Furthermore, Japan is long and narrow, and so many species only occur in a limited area. Therefore it might be the case that only 10-20% of the birds in BEA will be relevant to your trip to Hokkaido at a specific season, while 25-50% of FGBJ may be relevant.
In addition, looking through FGBJ will give you an overview of what you may see (it may encourage you to expand your trip beyond Hokkaido). With BEA, far too many of the birds you see when flicking through and say, 'That looks interesting', will turn out not to be Japanese at all. It's dispiriting (in my opinion, anyway)
Another significant point is that FGBJ gives the birds' English names (sometimes changed now, due to splitting) but also the Japanese names in roman script. (BEA is purely English.) This means you can have some contact with local birders you meet maybe over dinner at a Japanese inn. I think it's fun to learn some local names, even if you are going around with an English-speaking guide. FGBJ is still in print in Japanese, and most Japanese birders are familiar with it, so if you are with a group and see a bird, they can often find it in the English FGBJ, to help you indentify it, even if they don't speak English, which they can't do with BEA.

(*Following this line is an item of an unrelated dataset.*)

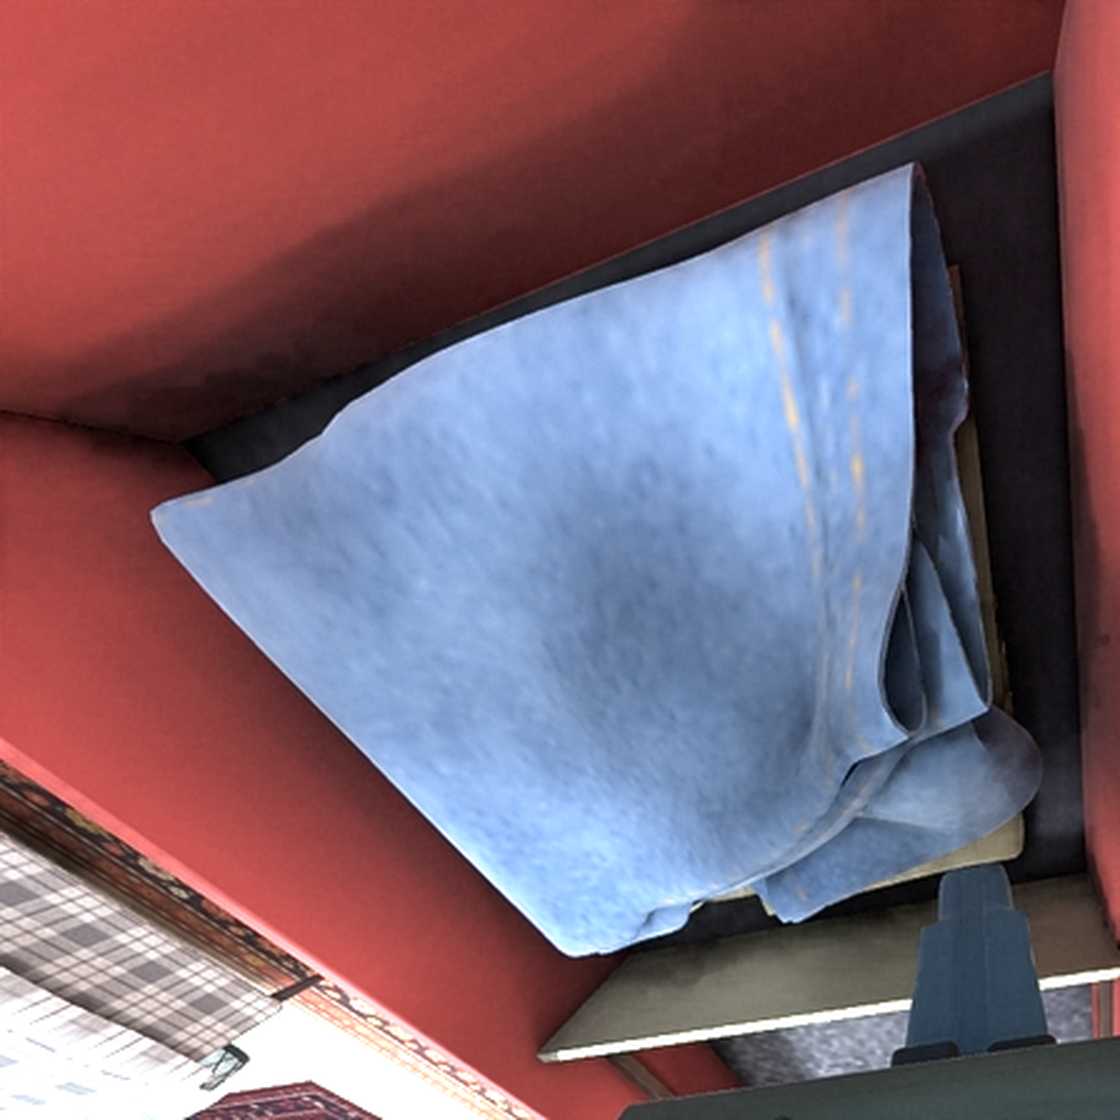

Another thing is that the maps in FGBJ are 2.5cm square, and those in BEA are 2.2cm on a side, but BEA tries to fit in more information about seasonal location over a wider geographical area, and so many of the BEA maps need a magnifying glass to see what they are about.

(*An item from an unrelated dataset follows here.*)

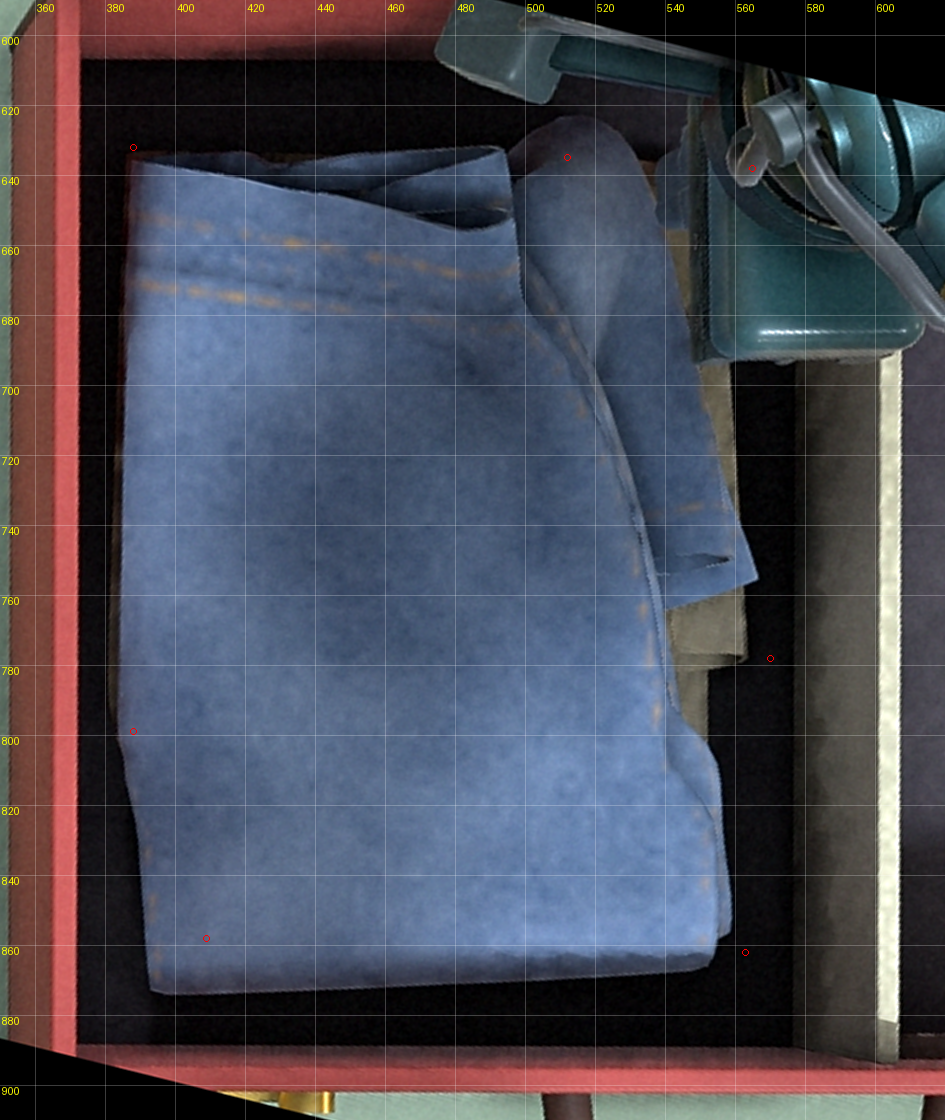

Anyway, I think even think the out-of-dated-ness of FGBJ can be a good thing for you if you can afford the other books as well. If you use FGBJ as a base and overview, and then annotate the book with up-to-date names (about 5% of species, maybe) using BEA (or by posting here and asking users what they have changed), or looking around on the internet, and also maybe Hokkaido specific information, then you will have learnt a lot about the birds you will see in the process.
The thing a lot of English birders in Japan would like is for Mark Brazil's publisher to select the Japanese birds, get Mark to trim his description so it is Japan-centred, and publish a Japan bird guide (and the same for Korea). Although BEA is a wonderful achievement, it falls between several stools in its current form. For Japan, Korea, and Taiwan, it's a poor guidebook in the sense that a lot of stuff is not relevant. For China it has a relevance problem (our Japanese summer birds don't winter there, so a lot of the book is irrelevant to them also) and it cuts out arbitrarily in the middle of China. Despite what the cover declares, it covers only a part of China and pacific coastal Russia.